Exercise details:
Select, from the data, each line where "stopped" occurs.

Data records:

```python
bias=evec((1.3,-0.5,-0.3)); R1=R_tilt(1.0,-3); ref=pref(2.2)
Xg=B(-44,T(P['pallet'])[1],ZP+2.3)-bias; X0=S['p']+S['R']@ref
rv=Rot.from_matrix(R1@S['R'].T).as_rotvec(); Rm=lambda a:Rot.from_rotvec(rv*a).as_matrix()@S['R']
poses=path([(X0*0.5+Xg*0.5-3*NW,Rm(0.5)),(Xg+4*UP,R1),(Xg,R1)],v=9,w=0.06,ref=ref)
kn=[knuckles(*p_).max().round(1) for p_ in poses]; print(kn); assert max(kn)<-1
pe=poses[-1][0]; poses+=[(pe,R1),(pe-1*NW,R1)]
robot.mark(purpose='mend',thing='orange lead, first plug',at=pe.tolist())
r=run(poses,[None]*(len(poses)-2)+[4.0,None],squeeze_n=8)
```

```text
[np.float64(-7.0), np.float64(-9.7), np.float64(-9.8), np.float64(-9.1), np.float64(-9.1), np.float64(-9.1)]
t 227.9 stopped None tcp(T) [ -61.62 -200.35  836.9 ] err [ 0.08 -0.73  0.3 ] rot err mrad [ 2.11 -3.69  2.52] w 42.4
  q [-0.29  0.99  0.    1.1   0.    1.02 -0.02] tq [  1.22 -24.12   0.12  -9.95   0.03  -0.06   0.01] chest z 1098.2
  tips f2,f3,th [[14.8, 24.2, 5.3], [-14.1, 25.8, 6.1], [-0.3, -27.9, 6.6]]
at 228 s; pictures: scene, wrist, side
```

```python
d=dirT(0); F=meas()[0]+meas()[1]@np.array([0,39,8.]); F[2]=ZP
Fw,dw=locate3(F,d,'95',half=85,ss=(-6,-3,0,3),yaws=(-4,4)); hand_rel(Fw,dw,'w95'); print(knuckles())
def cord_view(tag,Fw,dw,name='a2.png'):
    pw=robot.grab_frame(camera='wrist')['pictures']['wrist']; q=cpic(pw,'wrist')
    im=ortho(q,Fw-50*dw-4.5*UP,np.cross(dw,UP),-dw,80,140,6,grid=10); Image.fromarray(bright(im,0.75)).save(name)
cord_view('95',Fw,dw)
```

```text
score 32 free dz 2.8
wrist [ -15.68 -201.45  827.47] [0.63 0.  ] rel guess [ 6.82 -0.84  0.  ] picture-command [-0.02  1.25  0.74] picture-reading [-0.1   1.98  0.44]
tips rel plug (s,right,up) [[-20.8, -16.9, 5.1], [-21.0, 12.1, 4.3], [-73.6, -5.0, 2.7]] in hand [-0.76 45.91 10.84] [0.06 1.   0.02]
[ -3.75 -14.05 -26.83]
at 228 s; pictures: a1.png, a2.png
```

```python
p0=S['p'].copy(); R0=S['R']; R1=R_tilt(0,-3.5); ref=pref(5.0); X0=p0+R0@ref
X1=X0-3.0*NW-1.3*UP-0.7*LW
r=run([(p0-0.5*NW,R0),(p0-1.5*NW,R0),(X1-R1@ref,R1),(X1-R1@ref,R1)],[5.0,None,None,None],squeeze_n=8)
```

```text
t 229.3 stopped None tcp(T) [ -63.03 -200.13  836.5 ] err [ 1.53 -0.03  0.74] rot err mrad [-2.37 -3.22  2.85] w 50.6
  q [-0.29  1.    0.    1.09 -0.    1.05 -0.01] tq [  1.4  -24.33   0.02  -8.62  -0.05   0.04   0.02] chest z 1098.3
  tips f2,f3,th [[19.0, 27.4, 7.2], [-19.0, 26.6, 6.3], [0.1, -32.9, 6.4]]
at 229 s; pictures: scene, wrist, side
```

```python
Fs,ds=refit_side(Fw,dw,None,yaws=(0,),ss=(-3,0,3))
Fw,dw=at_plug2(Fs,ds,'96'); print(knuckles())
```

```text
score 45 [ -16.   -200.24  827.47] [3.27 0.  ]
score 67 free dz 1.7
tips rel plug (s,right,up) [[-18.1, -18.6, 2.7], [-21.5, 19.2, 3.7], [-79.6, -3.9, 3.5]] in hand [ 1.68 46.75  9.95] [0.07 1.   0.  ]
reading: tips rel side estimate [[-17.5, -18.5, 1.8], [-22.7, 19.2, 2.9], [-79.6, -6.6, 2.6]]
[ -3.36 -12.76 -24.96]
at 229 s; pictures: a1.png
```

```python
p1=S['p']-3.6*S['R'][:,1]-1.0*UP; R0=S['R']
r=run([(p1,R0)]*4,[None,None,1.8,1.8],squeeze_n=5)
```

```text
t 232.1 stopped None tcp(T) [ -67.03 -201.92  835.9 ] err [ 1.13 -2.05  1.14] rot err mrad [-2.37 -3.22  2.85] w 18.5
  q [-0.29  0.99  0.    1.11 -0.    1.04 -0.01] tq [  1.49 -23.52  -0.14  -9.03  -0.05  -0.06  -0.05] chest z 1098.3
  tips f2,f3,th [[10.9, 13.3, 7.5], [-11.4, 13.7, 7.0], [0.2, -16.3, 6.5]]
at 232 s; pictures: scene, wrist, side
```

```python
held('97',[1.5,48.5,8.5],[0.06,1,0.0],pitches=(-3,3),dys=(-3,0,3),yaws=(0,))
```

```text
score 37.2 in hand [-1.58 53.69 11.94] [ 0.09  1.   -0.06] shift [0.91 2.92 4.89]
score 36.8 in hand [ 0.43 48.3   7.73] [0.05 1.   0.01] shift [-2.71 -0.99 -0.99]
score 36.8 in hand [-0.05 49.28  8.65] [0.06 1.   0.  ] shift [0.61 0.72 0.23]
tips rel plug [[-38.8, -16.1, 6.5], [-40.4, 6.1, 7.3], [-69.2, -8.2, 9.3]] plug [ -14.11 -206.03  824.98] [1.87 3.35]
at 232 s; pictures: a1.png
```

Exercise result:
t 227.9 stopped None tcp(T) [ -61.62 -200.35  836.9 ] err [ 0.08 -0.73  0.3 ] rot err mrad [ 2.11 -3.69  2.52] w 42.4
t 229.3 stopped None tcp(T) [ -63.03 -200.13  836.5 ] err [ 1.53 -0.03  0.74] rot err mrad [-2.37 -3.22  2.85] w 50.6
t 232.1 stopped None tcp(T) [ -67.03 -201.92  835.9 ] err [ 1.13 -2.05  1.14] rot err mrad [-2.37 -3.22  2.85] w 18.5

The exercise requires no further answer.